Als wir auf der ersten Sandbank strandeten, war uns das Glück beschieden: Eine Gruppe Kinder spielte gerade im seichten Wasser und nutzte die Gelegenheit, sich auf ein freundliches Wort unseres Ruderers hin eine Münze Taschengeld zu verdienen. Mit vereinten Kräften und unter Zuhilfenahme der Staken bekamen wir das Boot wieder frei; in der glühenden Mittagssonne den Fluß Suriname hinauf und tief in den grünen Dschungel hinein.
Rund hundert Kilometer südlich des Dorfs Brownsweg endet am westlichen Ufer des großen Brokopondo-Sees die letzte asphaltierte Straße in den waldreichen Süden Surinames. Wer tiefer ins Land vorstoßen möchte, bedarf auch heute noch eines Kanus.
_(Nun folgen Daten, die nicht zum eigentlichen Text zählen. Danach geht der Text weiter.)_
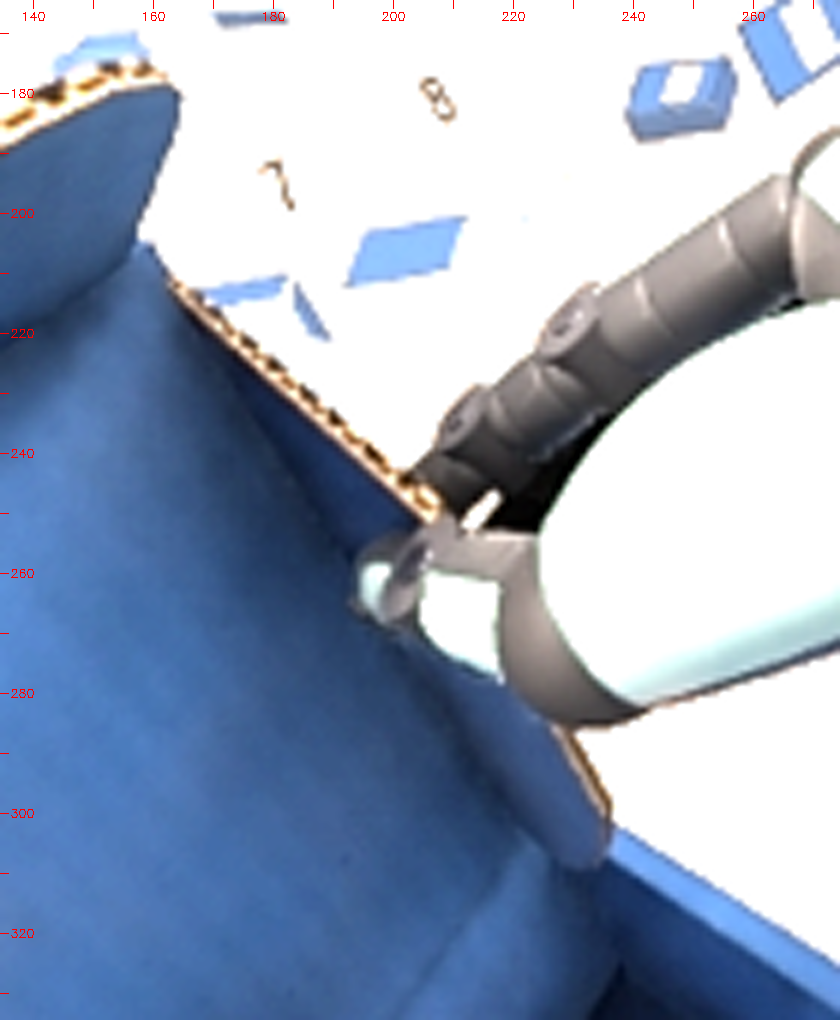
Rund 93 Prozent der Fläche Surinames bestehen aus Regenwald. „Das waldreichste Land der Welt“, so wurde uns das abgeschiedene Land im Norden Südamerikas schon am Flughafen angepriesen.
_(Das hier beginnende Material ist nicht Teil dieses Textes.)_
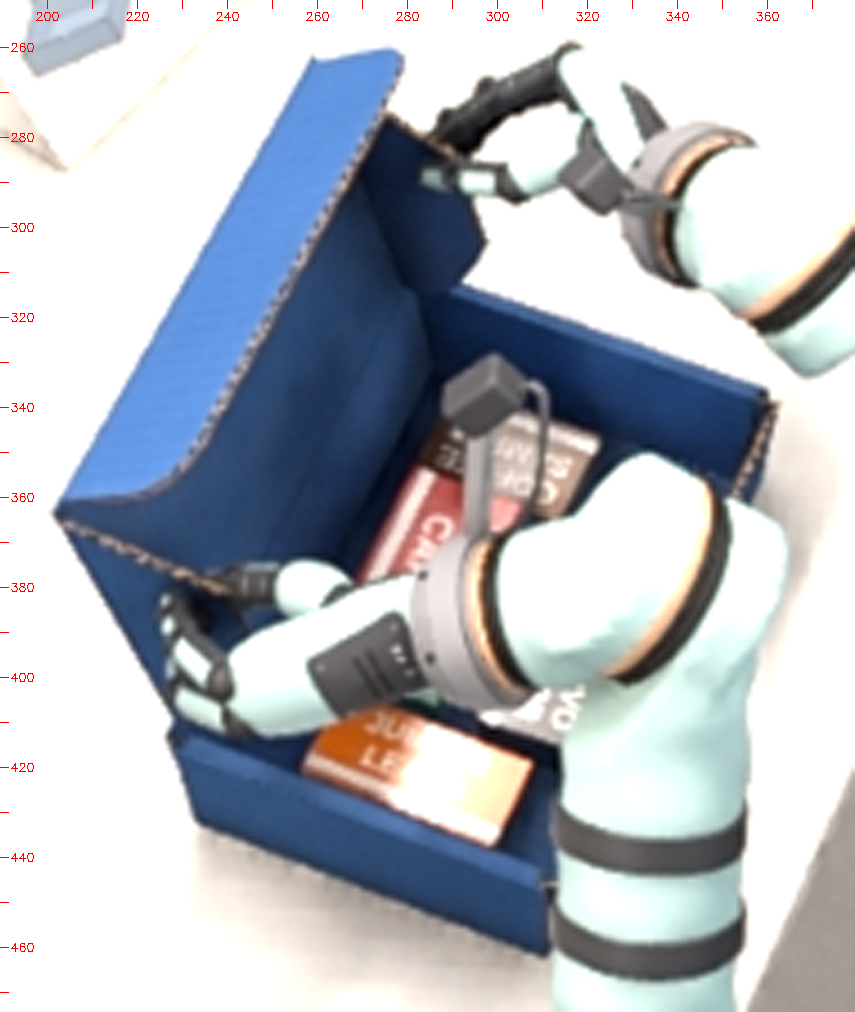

Nachts stoßen wir im Dschungel auf gewaltige Spinnen und hochgiftige Schlangen.
Die Ufer des gleichnamigen Suriname-Flusses sind die Heimat der Maroons, der Nachkommen schwarzafrikanischer Sklaven, denen vor Jahrhunderten die Flucht aus den Plantagen im Norden gelang. In den undurchdringlichen tropischen Wäldern haben sie ihr neues Zuhause gefunden. Doch „Maroon“ ist eine Fremdbezeichnung und bedeutet „entlaufenes Vieh“; sie selbst nennen sich die Saramaccaner. Zur Regenzeit ab Dezember steht der Fluß drei Meter höher. Etwas früher eingetroffen, mühen wir uns in Zentimeterarbeit zwischen schroffen Klippen hindurch, bis wir unser Ziel erreichen: Eine gepflegte kleine Siedlung spartanisch eingerichteter Holzhütten. Eine Kirche, eine Grundschule, einen Topf schmackhaften Cassavawurzelbrei zum Abend. Ananas, Papaya und Cashewnüsse wachsen in den Gärten, Hühner gackern hinter Zäunen.
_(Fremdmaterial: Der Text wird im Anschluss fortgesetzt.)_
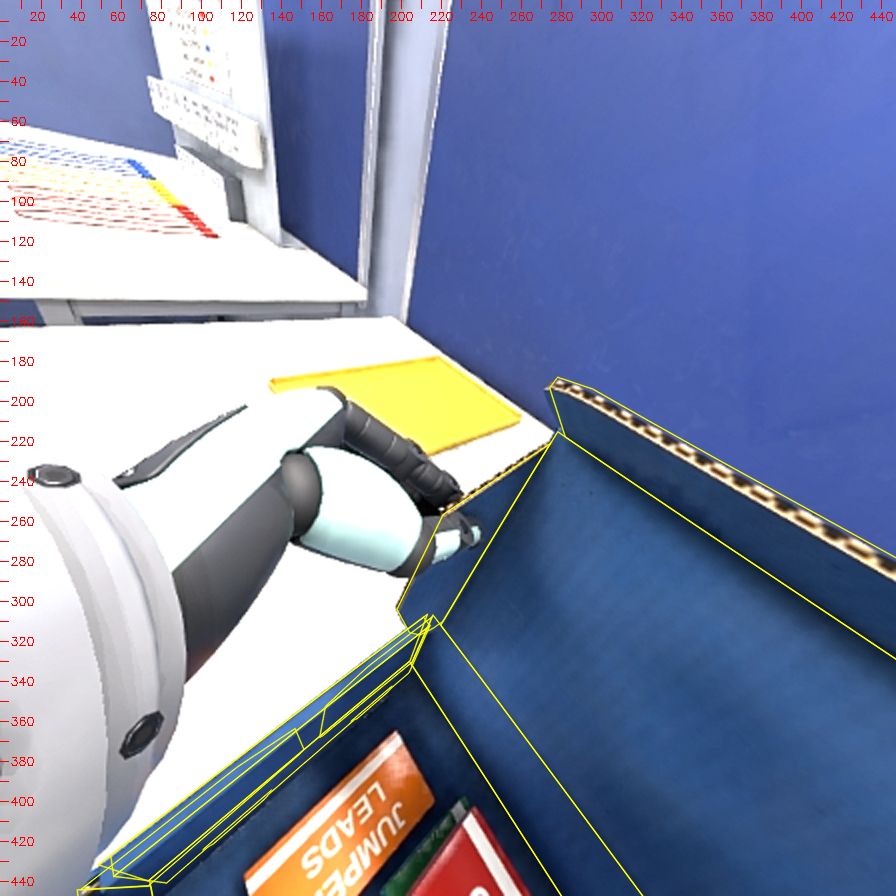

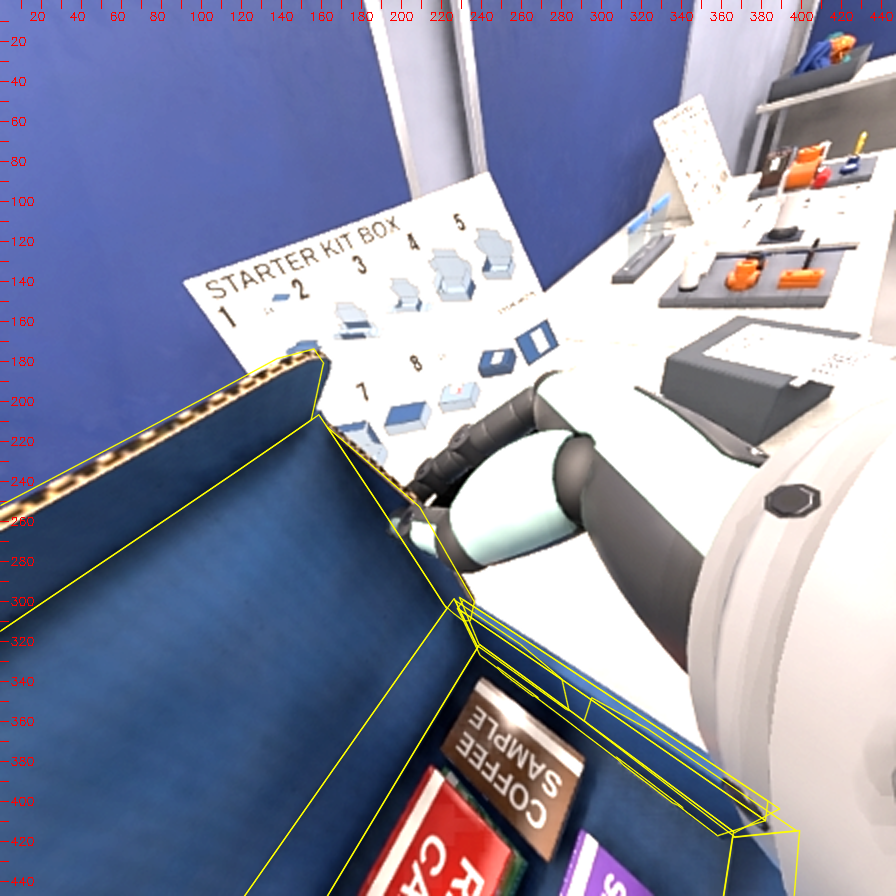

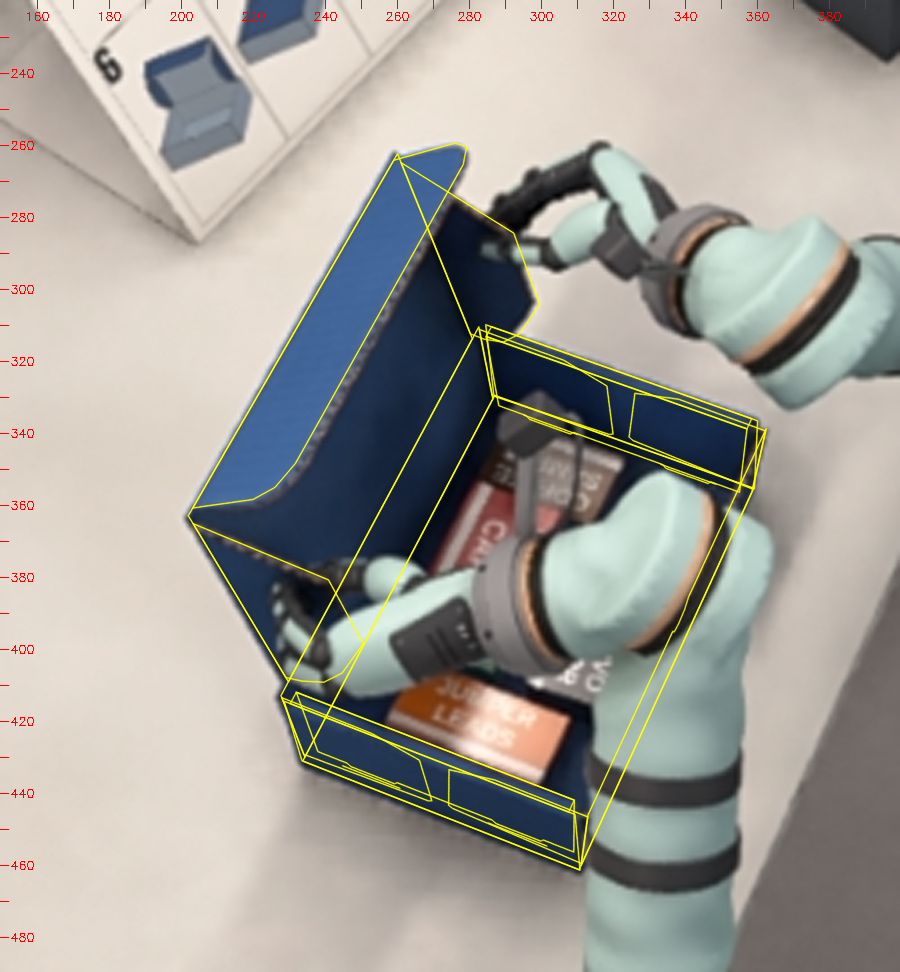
Meine Begleiterin und ich nutzen die Gelegenheit zu einem Bad im brühwarmen Fluß. Zwei alte schwarze Frauen, nur mit einem knappen Tuch vor der Sonne geschützt, schuppen Fische am Uferstrand. Mit weit ausgebreiteten Armen wollen wir wissen, welche Riesenbarsche sich in den Fluten tummeln. Die Frauen lachen und antworten im feinsten Holländisch: „Nee, niet zo groot.“
Nachts wagen wir uns in den Dschungel hinein. Wohin wir auch leuchten, reflektieren Tausende grüne und orangene Augen unser Licht: gewaltige Spinnen, hochgiftige Schlangen, ein Kaiman, der aus der Entengrütze seines Tümpels lugte. Und sowieso Myriaden dankbarer Moskitos. Jedes Tier hat im Urwald seine Stunde. Auf die Zikaden folgen im Morgengrauen die Frösche, dann die Papageien. Der Tag gehört den Brüllaffen. Und unserem Kanufahrer, der uns tiefer ins Land bringen wollte. Zum Abschied freuten sich die Kinder über einen echten Dresdner Christstollen. Auch tief im Regenwald ist Weihnachten eines der schönsten Feste.